Marxism and looting: a response to Vicky Osterweil’s NPR interview

Filed under: rioting — louisproyect @ 6:27 pm

Volunteers clean up fire damage at MIGIZI Communications in Minneapolis. (Photo-MIGIZI, Facebook)

The Marxist Internet Archive has over 180,000 articles but there are none favorable toward riots before the 1960s when they became commonplace in the USA and eventually inspired similar actions in Europe. The handful that were written post-1960s were hardly celebratory.

For example, in a long and interesting article by Chris Harman titled “The Summer of 1981: a post-riot analysis”, you get a justification of them as an inchoate response to racial oppression but with a caveat. They can never have the staying power and impact of a political strike organized by the workers movement, as was typical in the 1930s:

Riots, by contrast, cannot by their very nature last very long or result in the building of rooted, permanent organisation. They are characterised by clashes with the forces of the state on the streets. Yet a riot cannot hold the forces of the state back from a particular neighbourhood for more than a couple of days at most (unless of course, it develops into something more than a riot, into a revolution that destroys the ability of the state to concentrate its forces in one locality.) Once the police have retaken control of the locality, the crowds that provided people with a feeling of collective power are dispersed. People are driven back into the isolated homes, the segmented experiences, from which the riot drew them. Within days collective exhilaration, the festival of the oppressed, has been replaced by the old atomisation, powerlessness, apathy. The riot always rises like a rocket – and drops like a stick.

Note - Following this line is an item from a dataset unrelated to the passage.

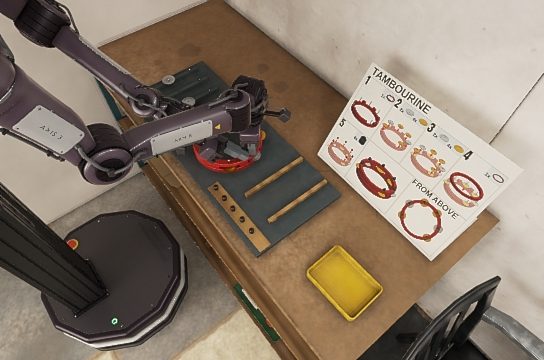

In the excerpt above, the notion that a riot turning into a revolution is simply advanced as a theoretical possibility but not one upheld by Harman who continues to make the point that riots are temporary rifts in capitalist society.

Given the low level of class struggle since the end of WWII, it is to be expected that some on the left would inflate the importance of riots. For example, poet and English professor Joshua Clover wrote a Verso book titled “Riot. Strike. Riot: The New Era of Uprisings” that tries to make a virtue out of the poor conditions we operate under. Since the days of Minneapolis teamsters fighting to build a union are dead and gone, the next best thing is arson and looting since they destroy “the power of the police” and make “your neighborhood uninhabitable for people you don’t want there.” I deal with Clover here but recommend Socialist Alliance’s Ben Peterson’s article for a supreme take-down of Clover:

The book rightly goes to length to argue against reducing riots to mindless outbursts of mob violence. However, the formula suggested reduces both the strike and the riot to economic struggle. In both cases, this is insufficient. It plays down, and plainly doesn’t see the history of the political strike, which should be essential for those who want to see a revolutionary alternative.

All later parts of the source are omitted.